Tebbe also agreed that this was an issue, explaining that a teacher has a lot to deal with on his or her schedule between classroom hours and the need to continually learn about new products as manufacturers release them. Plus, if they are not formally educated teachers, they will need to be trained on the art of teaching as well.
“We sometimes forget that being a teacher is a totally different occupation or career from being a technician,” he said. “We’re going to have to give them the time and the adjustments to make and require a specific training to get those pedagogical skills that one needs to effectively communicate.”
Todd Washam, ACCA (Air Conditioning Contractors of America) vice president of public policy and industry relations, explained that students coming out of trade school are not consistently coming out as job-ready candidates, an issue that is affecting not only the HVAC industry but the national workforce as a whole. Some of this gap in knowledge in HVAC is due to a lack of knowledge of technical skills; however, this also includes the lack of soft skills, such as client communication.

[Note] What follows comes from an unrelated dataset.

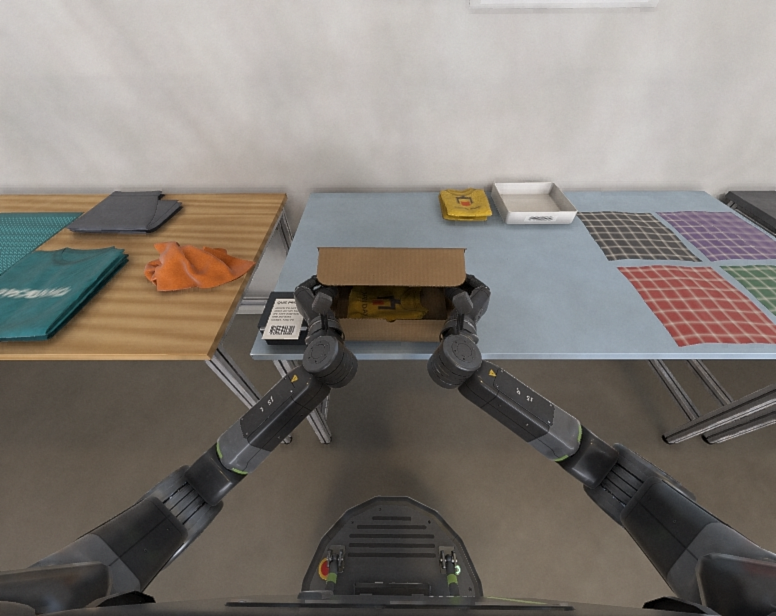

“[These include] skills like interacting with customers, having a good handshake, speaking clearly, speaking at a level that customers can understand,” he said. “How to communicate technical issues to non-technical people. And the basic interpersonal skills like showing up on time and having your uniform looking nice and clean.”
He explained that ACCA understands this problem and will be launching a soft skills education course in collaboration with Power Selling Pros. The program is exclusive to ACCA members, and the class will help contractors pass these soft skills to their technicians. It also includes a 30-day communications challenge for the contractor’s technicians to take part in.
“This is going to have unbelievable value, not just for the business owner or general manager or the sales leader but for all of their technicians to have access to,” Washam said.
Washam said that these soft skills are critical to helping technicians advance through their HVAC careers, potentially helping them lead a service department one day.
Director of technical education/standards ESCO
TEACHING THE FUTURE
As the HVAC industry suffers from a lack of sufficient funds and awareness in schools across the nation, both Tebbe and Silberstein said that contractors have the opportunity to help resolve this problem in their local communities.
Silberstein suggested working hard to educate the administration of local schools about the benefit of HVAC programs and what is needed to run them successfully. Once administration buys into this, he said, the funds given to HVACR programs and the programs’ quality will increase.
“The majority of academics don’t have a satisfactory knowledge of CTE programs or experience in them,” he said. “So it’s very difficult to have the administrators want to invest in these programs that they themselves don’t understand the benefit of.”
He recommended that contractors try to sit on the advisory committees for the schools, since contractors are the ones “buying” the product — qualified students. So it’s in the contractor’s best interest to have input regarding how the school’s HVAC education program teaches its students.
“If a contractor is at a meeting and says ‘Your graduates are not trained on mini splits, and we need your students to be trained on this equipment so we will feel more comfortable hiring them,’ the administration is going to say ‘We need to get mini splits,’” he said.
Tebbe recommended that contractors stop by schools and be guest speakers, explaining what the day in the life of an HVAC company is like. They could also offer internship programs to the school or “sponsor” students, where the student may study for three days and work in the field the other two.
“With the right training,” Tebbe said, “you’re going to get somebody that has potential for a lot of growth once you hire them.”